6th Inspector-General of Police (Malaysia)
- In office 8 January 1999 – 4 November 2003
- Monarchs: Ja'afar Salahuddin Sirajuddin
- Minister: Mahathir Mohamad Abdullah Ahmad Badawi
- Preceded by: Abdul Rahim Mohd. Noor
- Succeeded by: Mohd Bakri Omar

Personal details
- Born: 5 November 1946 (age 79) Hilir Perak, Perak, Malayan Union
- Spouse: Puan Sri Rokiah Ismail
- Children: 4

= Norian Mai =

Malaysian police chief

Norian Mai (born 5 November 1946) was the sixth inspector-general of police of Malaysia and served from 8 January 1999 until his retirement on 4 November 2003.

== Education ==
Norian attended Government English School in Teluk Intan in 1959 and Sultan Alam Shah School in Kuala Lumpur in 1964. He graduated from the University of Malaya in 1982 with a Bachelor of Arts in history.

== Career ==

Norian joined the Royal Malaysia Police as a Cadet Assistant Superintendent on 8 November 1969. He served various positions including Officer-in-Charge of Police District (OCPD) of Jasin and OCPD of Petaling Jaya.
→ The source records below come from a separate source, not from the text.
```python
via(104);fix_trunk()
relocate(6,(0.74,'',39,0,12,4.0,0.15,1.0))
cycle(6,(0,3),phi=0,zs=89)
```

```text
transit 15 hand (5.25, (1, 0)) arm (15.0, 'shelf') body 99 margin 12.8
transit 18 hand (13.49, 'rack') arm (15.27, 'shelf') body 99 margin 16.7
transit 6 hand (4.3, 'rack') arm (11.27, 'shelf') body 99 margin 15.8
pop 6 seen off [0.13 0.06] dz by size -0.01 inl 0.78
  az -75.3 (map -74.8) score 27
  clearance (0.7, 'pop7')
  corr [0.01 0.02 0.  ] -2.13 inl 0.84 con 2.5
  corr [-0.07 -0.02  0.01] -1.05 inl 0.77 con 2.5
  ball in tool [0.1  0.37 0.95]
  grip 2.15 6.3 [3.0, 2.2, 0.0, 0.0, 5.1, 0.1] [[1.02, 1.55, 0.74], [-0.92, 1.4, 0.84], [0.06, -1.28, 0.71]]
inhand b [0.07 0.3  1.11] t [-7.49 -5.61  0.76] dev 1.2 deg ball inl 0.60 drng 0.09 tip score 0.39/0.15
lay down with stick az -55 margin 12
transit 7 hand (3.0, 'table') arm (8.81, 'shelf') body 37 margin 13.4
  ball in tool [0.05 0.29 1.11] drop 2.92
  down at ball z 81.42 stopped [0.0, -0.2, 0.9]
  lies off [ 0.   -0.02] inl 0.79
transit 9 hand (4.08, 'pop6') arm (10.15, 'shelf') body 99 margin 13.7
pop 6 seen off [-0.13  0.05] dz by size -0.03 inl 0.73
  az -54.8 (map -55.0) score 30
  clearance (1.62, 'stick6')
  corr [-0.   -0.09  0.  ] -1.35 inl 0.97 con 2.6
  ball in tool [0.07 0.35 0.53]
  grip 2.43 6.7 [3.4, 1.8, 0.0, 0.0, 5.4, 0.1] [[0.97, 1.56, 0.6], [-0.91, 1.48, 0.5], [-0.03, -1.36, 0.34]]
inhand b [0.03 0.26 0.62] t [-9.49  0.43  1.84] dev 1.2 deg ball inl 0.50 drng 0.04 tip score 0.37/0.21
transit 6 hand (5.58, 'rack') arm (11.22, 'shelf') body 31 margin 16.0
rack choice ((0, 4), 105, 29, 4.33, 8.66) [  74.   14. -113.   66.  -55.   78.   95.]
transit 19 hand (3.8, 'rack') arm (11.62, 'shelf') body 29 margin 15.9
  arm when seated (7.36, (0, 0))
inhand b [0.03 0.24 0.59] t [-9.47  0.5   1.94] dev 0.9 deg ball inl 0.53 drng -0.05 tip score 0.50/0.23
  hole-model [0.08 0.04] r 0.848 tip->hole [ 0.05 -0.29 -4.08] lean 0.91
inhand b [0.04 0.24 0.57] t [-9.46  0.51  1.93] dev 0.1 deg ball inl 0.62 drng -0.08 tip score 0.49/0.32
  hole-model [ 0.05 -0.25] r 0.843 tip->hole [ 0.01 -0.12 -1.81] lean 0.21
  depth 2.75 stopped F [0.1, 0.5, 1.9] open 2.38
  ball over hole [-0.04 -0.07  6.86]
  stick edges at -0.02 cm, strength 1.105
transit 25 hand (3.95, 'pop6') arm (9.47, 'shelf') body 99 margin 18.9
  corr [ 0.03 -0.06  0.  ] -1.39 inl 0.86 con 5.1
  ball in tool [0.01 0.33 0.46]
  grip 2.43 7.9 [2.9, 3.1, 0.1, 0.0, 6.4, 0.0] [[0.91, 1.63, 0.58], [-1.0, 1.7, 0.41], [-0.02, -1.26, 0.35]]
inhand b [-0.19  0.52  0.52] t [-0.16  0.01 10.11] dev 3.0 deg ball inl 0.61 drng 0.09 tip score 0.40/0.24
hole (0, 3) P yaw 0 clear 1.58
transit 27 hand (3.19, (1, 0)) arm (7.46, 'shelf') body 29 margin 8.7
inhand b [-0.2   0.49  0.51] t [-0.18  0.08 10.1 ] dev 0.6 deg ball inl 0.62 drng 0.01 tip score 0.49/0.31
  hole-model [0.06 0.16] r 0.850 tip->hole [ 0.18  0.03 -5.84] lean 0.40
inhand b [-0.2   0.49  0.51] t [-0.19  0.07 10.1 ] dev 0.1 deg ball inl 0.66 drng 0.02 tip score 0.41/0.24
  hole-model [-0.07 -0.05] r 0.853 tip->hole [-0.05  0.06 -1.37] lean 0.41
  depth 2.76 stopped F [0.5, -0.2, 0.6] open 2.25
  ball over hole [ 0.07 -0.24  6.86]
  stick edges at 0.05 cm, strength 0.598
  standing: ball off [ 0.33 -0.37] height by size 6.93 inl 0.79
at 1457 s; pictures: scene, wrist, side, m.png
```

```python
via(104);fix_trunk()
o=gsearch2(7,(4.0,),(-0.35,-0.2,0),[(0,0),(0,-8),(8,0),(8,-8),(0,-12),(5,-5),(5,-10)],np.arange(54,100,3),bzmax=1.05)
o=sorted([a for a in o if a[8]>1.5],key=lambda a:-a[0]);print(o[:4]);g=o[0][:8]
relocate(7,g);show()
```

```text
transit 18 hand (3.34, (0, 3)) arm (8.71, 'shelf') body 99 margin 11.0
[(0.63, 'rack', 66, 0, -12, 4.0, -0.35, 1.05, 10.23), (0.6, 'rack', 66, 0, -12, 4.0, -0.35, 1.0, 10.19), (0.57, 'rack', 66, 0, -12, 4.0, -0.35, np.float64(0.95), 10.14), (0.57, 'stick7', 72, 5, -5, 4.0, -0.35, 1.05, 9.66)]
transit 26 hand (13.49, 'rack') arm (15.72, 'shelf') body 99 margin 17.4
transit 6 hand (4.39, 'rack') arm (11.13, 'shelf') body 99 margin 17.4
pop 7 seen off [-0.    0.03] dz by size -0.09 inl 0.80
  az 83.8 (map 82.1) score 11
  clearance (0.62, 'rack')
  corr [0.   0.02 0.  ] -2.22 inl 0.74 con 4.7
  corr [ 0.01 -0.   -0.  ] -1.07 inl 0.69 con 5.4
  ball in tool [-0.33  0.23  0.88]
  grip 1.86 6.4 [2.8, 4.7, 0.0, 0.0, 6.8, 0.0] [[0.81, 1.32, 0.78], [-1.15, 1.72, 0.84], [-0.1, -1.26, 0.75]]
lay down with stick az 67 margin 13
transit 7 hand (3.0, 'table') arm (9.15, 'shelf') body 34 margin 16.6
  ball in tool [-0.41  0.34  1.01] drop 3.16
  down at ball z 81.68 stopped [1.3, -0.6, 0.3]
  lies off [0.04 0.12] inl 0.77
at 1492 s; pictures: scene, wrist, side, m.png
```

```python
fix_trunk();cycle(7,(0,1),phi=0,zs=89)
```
On 31 December 1984, he was appointed Terengganu Police Chief. On 31 December 1992, he was appointed Selangor Police Chief. On 1 April 1994, he transferred to Bukit Aman to become Director of Special Branch. Norian Mai became the Deputy Inspector-General of Police on 6 May 1997 who replaced Samsuri Arshad.

=== Inspector-General of Police ===
On 8 January 1999, Norian became the Inspector-General of Police when his predecessor Abdul Rahim Mohd Noor resigned over the beating of former Deputy Prime Minister Anwar Ibrahim at the Bukit Aman police lock-up.

== Post-career ==
Norian founded Yayasan Pengaman Malaysia in 2011 and became its Founding Chairman. He has been Chairman of Perdana Global Peace Foundation as well.

In 2019, Norian sat in the Royal Commission of Inquiry on Wang Kelian along with seven other members as deputy to Chairman Arifin Zakaria.

On 9 February 2021, he was appointed to the Emergency Independent Special Committee along with 18 other members to advise the Yang di-Pertuan Agong on matters related to the ending of the Proclamation of Emergency in the country.

==Honours==
- Malaysia
  - Commander of the Order of the Defender of the Realm (PMN) – Tan Sri (2001)
  - Commander of the Order of Loyalty to the Crown of Malaysia (PSM) – Tan Sri (1998)
  - Officer of the Order of the Defender of the Realm (KMN) (1983)
- Royal Malaysia Police
  - Courageous Commander of the Most Gallant Police Order (PGPP) (1997)
- Pahang
  - Knight Grand Companion of the Order of Sultan Ahmad Shah of Pahang (SSAP) – Dato' Sri (2003)
  - Knight Grand Companion of the Order of the Crown of Pahang (SIMP) – formerly Dato', now Dato' Indera (1997)
- Perak
  - Knight Grand Commander of the Order of Taming Sari (SPTS) – Dato' Seri Panglima (1998)
  - Knight Commander of the Order of Taming Sari (DPTS) – Dato' Pahlawan (1993)
- Sabah
  - Commander of the Order of Kinabalu (PGDK) – Datuk (1996)
- Sarawak
  - Knight Commander of the Most Exalted Order of the Star of Sarawak (PNBS) – Dato Sri (2003)
- Terengganu
  - Knight Grand Companion of the Order of Sultan Mizan Zainal Abidin of Terengganu (SSMZ) – Dato' Seri (2003)
  - Companion of the Order of the Crown of Terengganu (SMT) (1987)

===Foreign honours===
- Thailand
  - Knight Grand Cross of the Order of the Crown of Thailand (GCCT) (2000)
- Indonesia
  - National Police Meritorious Service Star 1st Class (BB) (2002)
- Singapore
  - Recipient of the Darjah Utama Bakti Cemerlang (DUBC) (2003)

== Family ==
Norian is married to Rokiah Ismail and has four children.